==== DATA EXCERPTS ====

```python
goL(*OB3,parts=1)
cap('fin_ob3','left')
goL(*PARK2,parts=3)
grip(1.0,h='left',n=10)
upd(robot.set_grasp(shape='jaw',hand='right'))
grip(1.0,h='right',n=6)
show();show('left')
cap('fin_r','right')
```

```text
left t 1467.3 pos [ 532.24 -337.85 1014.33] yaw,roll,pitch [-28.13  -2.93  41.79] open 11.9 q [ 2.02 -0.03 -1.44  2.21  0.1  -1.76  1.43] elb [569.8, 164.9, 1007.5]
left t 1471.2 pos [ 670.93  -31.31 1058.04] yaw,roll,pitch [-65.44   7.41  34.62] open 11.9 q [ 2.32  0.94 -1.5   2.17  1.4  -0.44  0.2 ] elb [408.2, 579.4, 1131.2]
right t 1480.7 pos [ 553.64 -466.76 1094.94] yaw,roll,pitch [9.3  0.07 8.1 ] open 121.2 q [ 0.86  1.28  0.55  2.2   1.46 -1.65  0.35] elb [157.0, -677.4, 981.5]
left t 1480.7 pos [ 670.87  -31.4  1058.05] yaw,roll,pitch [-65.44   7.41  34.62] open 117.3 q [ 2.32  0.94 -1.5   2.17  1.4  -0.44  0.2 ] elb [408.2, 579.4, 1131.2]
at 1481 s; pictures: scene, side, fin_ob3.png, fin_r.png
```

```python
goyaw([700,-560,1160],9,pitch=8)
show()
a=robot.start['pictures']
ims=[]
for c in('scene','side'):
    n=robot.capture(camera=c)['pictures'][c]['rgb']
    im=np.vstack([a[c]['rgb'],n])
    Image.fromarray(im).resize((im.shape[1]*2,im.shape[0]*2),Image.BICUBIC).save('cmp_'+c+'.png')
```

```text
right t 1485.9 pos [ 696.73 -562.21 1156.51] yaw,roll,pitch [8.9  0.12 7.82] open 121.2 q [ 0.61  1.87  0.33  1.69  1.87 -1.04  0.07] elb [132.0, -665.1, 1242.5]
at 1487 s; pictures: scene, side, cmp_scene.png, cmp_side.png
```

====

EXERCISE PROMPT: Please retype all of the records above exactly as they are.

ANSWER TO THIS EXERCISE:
```python
goL(*OB3,parts=1)
cap('fin_ob3','left')
goL(*PARK2,parts=3)
grip(1.0,h='left',n=10)
upd(robot.set_grasp(shape='jaw',hand='right'))
grip(1.0,h='right',n=6)
show();show('left')
cap('fin_r','right')
```

```text
left t 1467.3 pos [ 532.24 -337.85 1014.33] yaw,roll,pitch [-28.13  -2.93  41.79] open 11.9 q [ 2.02 -0.03 -1.44  2.21  0.1  -1.76  1.43] elb [569.8, 164.9, 1007.5]
left t 1471.2 pos [ 670.93  -31.31 1058.04] yaw,roll,pitch [-65.44   7.41  34.62] open 11.9 q [ 2.32  0.94 -1.5   2.17  1.4  -0.44  0.2 ] elb [408.2, 579.4, 1131.2]
right t 1480.7 pos [ 553.64 -466.76 1094.94] yaw,roll,pitch [9.3  0.07 8.1 ] open 121.2 q [ 0.86  1.28  0.55  2.2   1.46 -1.65  0.35] elb [157.0, -677.4, 981.5]
left t 1480.7 pos [ 670.87  -31.4  1058.05] yaw,roll,pitch [-65.44   7.41  34.62] open 117.3 q [ 2.32  0.94 -1.5   2.17  1.4  -0.44  0.2 ] elb [408.2, 579.4, 1131.2]
at 1481 s; pictures: scene, side, fin_ob3.png, fin_r.png
```

```python
goyaw([700,-560,1160],9,pitch=8)
show()
a=robot.start['pictures']
ims=[]
for c in('scene','side'):
    n=robot.capture(camera=c)['pictures'][c]['rgb']
    im=np.vstack([a[c]['rgb'],n])
    Image.fromarray(im).resize((im.shape[1]*2,im.shape[0]*2),Image.BICUBIC).save('cmp_'+c+'.png')
```

```text
right t 1485.9 pos [ 696.73 -562.21 1156.51] yaw,roll,pitch [8.9  0.12 7.82] open 121.2 q [ 0.61  1.87  0.33  1.69  1.87 -1.04  0.07] elb [132.0, -665.1, 1242.5]
at 1487 s; pictures: scene, side, cmp_scene.png, cmp_side.png
```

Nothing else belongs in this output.